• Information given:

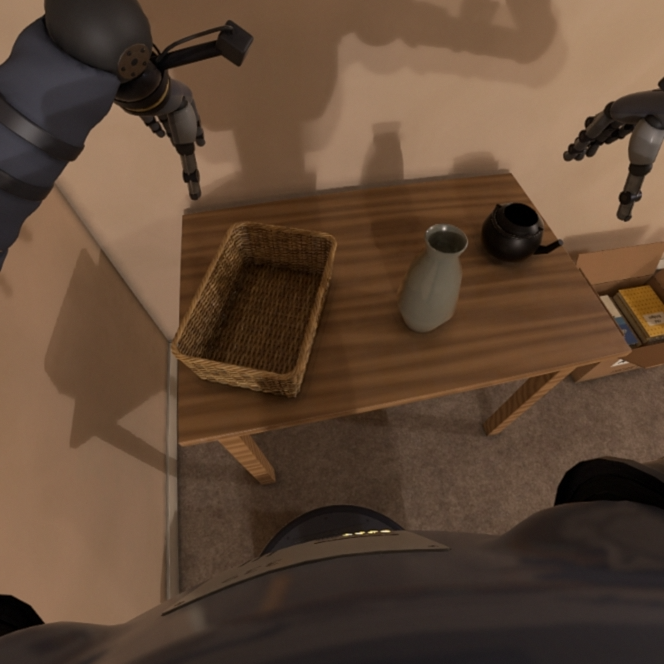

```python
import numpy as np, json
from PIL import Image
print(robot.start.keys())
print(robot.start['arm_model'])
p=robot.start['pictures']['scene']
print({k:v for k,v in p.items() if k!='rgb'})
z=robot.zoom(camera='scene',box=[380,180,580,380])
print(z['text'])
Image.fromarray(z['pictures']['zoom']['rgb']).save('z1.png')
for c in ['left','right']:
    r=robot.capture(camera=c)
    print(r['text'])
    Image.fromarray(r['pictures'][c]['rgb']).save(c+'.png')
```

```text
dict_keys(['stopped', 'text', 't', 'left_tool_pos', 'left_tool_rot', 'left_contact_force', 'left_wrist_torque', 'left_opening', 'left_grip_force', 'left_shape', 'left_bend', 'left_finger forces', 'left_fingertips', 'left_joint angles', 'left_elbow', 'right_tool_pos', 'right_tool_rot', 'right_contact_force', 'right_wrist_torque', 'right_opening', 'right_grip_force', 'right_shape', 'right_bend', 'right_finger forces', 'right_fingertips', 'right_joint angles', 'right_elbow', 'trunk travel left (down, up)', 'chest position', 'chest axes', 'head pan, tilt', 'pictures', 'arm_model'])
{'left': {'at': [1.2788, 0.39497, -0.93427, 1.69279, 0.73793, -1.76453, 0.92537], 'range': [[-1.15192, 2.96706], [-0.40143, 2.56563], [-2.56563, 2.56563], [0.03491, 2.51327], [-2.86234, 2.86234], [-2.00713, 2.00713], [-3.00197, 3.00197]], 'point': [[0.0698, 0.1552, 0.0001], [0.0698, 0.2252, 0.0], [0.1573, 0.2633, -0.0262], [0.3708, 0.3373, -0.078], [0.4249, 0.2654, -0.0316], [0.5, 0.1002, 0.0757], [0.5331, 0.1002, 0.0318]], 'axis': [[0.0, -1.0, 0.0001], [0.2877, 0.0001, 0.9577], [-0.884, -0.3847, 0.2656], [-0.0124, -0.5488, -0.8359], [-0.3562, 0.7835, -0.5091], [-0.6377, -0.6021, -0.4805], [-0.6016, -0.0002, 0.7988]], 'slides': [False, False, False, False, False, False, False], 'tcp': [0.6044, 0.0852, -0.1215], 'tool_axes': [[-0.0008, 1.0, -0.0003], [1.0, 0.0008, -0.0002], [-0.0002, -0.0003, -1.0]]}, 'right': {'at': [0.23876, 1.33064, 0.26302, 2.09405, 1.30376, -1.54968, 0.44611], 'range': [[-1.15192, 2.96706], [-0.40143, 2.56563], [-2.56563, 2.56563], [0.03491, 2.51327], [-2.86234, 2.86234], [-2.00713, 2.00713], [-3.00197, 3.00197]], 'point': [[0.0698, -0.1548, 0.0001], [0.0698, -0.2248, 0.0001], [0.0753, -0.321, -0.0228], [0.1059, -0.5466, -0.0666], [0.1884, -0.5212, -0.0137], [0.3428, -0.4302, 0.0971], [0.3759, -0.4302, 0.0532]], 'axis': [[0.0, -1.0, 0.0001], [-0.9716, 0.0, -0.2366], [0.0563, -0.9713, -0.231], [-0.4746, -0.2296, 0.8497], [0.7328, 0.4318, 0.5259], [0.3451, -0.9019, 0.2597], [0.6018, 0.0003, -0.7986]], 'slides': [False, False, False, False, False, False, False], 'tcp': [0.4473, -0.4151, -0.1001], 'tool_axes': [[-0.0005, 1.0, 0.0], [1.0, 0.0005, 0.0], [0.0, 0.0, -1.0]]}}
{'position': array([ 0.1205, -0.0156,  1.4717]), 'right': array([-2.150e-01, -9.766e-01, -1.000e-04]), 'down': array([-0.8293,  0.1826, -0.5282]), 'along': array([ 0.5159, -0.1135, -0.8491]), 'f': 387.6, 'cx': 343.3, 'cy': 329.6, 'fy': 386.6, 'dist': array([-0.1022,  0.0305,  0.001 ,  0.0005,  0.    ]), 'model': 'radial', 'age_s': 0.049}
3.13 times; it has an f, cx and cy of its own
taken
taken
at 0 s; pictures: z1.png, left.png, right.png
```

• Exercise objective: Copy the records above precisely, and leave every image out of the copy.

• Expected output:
```python
import numpy as np, json
from PIL import Image
print(robot.start.keys())
print(robot.start['arm_model'])
p=robot.start['pictures']['scene']
print({k:v for k,v in p.items() if k!='rgb'})
z=robot.zoom(camera='scene',box=[380,180,580,380])
print(z['text'])
Image.fromarray(z['pictures']['zoom']['rgb']).save('z1.png')
for c in ['left','right']:
    r=robot.capture(camera=c)
    print(r['text'])
    Image.fromarray(r['pictures'][c]['rgb']).save(c+'.png')
```

```text
dict_keys(['stopped', 'text', 't', 'left_tool_pos', 'left_tool_rot', 'left_contact_force', 'left_wrist_torque', 'left_opening', 'left_grip_force', 'left_shape', 'left_bend', 'left_finger forces', 'left_fingertips', 'left_joint angles', 'left_elbow', 'right_tool_pos', 'right_tool_rot', 'right_contact_force', 'right_wrist_torque', 'right_opening', 'right_grip_force', 'right_shape', 'right_bend', 'right_finger forces', 'right_fingertips', 'right_joint angles', 'right_elbow', 'trunk travel left (down, up)', 'chest position', 'chest axes', 'head pan, tilt', 'pictures', 'arm_model'])
{'left': {'at': [1.2788, 0.39497, -0.93427, 1.69279, 0.73793, -1.76453, 0.92537], 'range': [[-1.15192, 2.96706], [-0.40143, 2.56563], [-2.56563, 2.56563], [0.03491, 2.51327], [-2.86234, 2.86234], [-2.00713, 2.00713], [-3.00197, 3.00197]], 'point': [[0.0698, 0.1552, 0.0001], [0.0698, 0.2252, 0.0], [0.1573, 0.2633, -0.0262], [0.3708, 0.3373, -0.078], [0.4249, 0.2654, -0.0316], [0.5, 0.1002, 0.0757], [0.5331, 0.1002, 0.0318]], 'axis': [[0.0, -1.0, 0.0001], [0.2877, 0.0001, 0.9577], [-0.884, -0.3847, 0.2656], [-0.0124, -0.5488, -0.8359], [-0.3562, 0.7835, -0.5091], [-0.6377, -0.6021, -0.4805], [-0.6016, -0.0002, 0.7988]], 'slides': [False, False, False, False, False, False, False], 'tcp': [0.6044, 0.0852, -0.1215], 'tool_axes': [[-0.0008, 1.0, -0.0003], [1.0, 0.0008, -0.0002], [-0.0002, -0.0003, -1.0]]}, 'right': {'at': [0.23876, 1.33064, 0.26302, 2.09405, 1.30376, -1.54968, 0.44611], 'range': [[-1.15192, 2.96706], [-0.40143, 2.56563], [-2.56563, 2.56563], [0.03491, 2.51327], [-2.86234, 2.86234], [-2.00713, 2.00713], [-3.00197, 3.00197]], 'point': [[0.0698, -0.1548, 0.0001], [0.0698, -0.2248, 0.0001], [0.0753, -0.321, -0.0228], [0.1059, -0.5466, -0.0666], [0.1884, -0.5212, -0.0137], [0.3428, -0.4302, 0.0971], [0.3759, -0.4302, 0.0532]], 'axis': [[0.0, -1.0, 0.0001], [-0.9716, 0.0, -0.2366], [0.0563, -0.9713, -0.231], [-0.4746, -0.2296, 0.8497], [0.7328, 0.4318, 0.5259], [0.3451, -0.9019, 0.2597], [0.6018, 0.0003, -0.7986]], 'slides': [False, False, False, False, False, False, False], 'tcp': [0.4473, -0.4151, -0.1001], 'tool_axes': [[-0.0005, 1.0, 0.0], [1.0, 0.0005, 0.0], [0.0, 0.0, -1.0]]}}
{'position': array([ 0.1205, -0.0156,  1.4717]), 'right': array([-2.150e-01, -9.766e-01, -1.000e-04]), 'down': array([-0.8293,  0.1826, -0.5282]), 'along': array([ 0.5159, -0.1135, -0.8491]), 'f': 387.6, 'cx': 343.3, 'cy': 329.6, 'fy': 386.6, 'dist': array([-0.1022,  0.0305,  0.001 ,  0.0005,  0.    ]), 'model': 'radial', 'age_s': 0.049}
3.13 times; it has an f, cx and cy of its own
taken
taken
at 0 s; pictures: z1.png, left.png, right.png
```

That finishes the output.